Under the GTA, the toll fee for the gas to be distributed along the pipeline will be US 37 cents per million metric British thermal units (mmbtu). Meanwhile, the price of gas at the well head was agreed between Petronas and PLN at $4.61 per mmbtu in July this year. BNBR, Bobby said, would spend around $175 million on the pipeline project, which is expected to have the capacity to distribute as much as 180 million standard cubic feet per day (mmscfd).

By late 2014, the amount of gas to be distributed will be 116 mmscfd from the Kepodang field, which is located in the Muriah oil and gas block in offshore North Java operated by Petronas, to the 1,000-megawatt (MW) Tambaklorok plant, located in Semarang, Central Java.

The Kepodang-Tambaklorok project will be the first stage of the company’s Kalimantan-Java gas pipeline network project, which will comprise as much as 1,200 kilometers of new, planned pipelines.

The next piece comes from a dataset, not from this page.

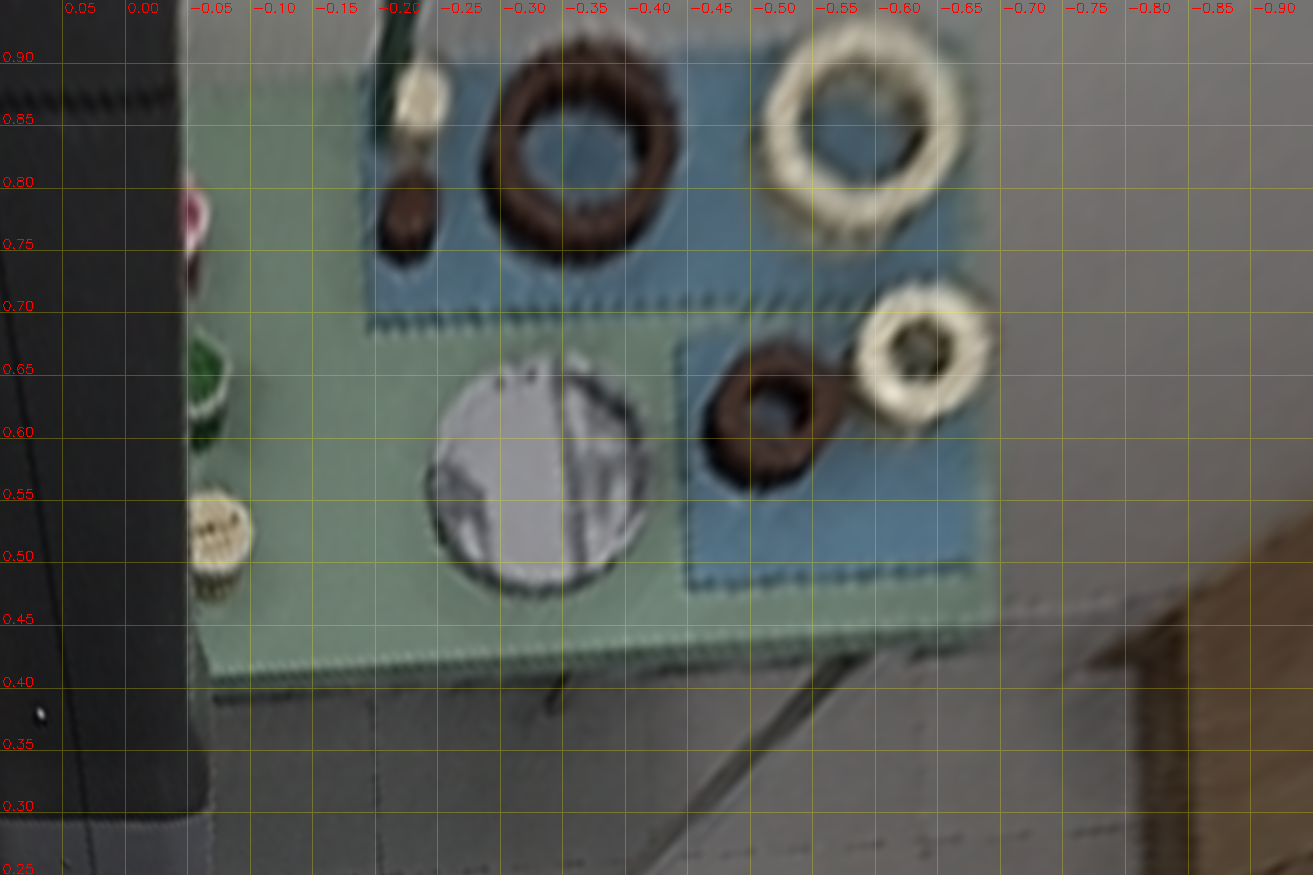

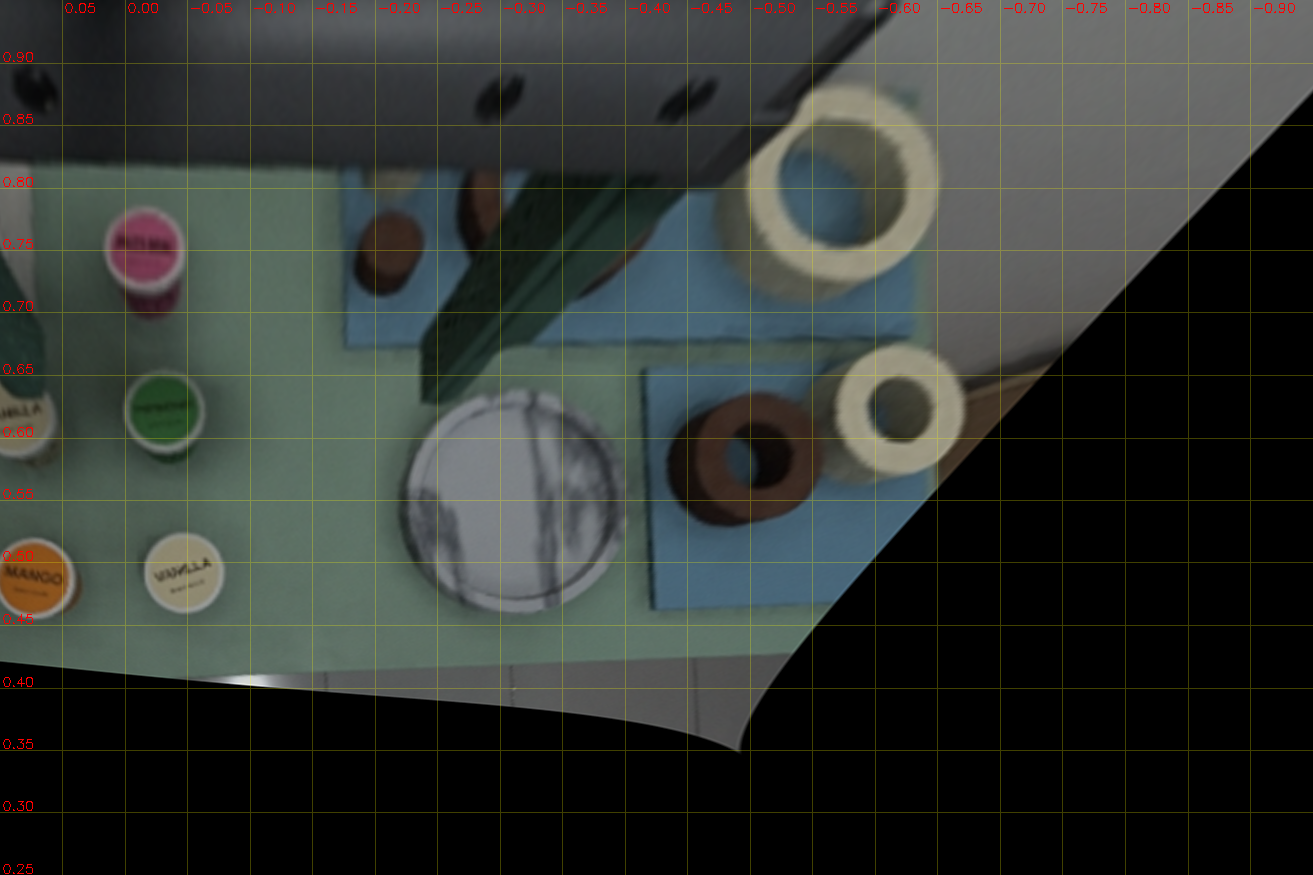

The project itself has been delayed for years, as the initial plan was for Petronas to build the pipeline under the upstream scheme. However, in 2009, the concession holder for the Kalimantan-Java pipeline, BNBR, wanted to incorporate the Kepodang-Tambaklorok pipeline into the Kalija project under the downstream scheme.

The Energy and Mineral Resources Ministry approved BNBR’s bid in 2010, saying it would produce greater revenue for the country as the government would not pay back the construction cost as fixed in the “cost recovery” regulation.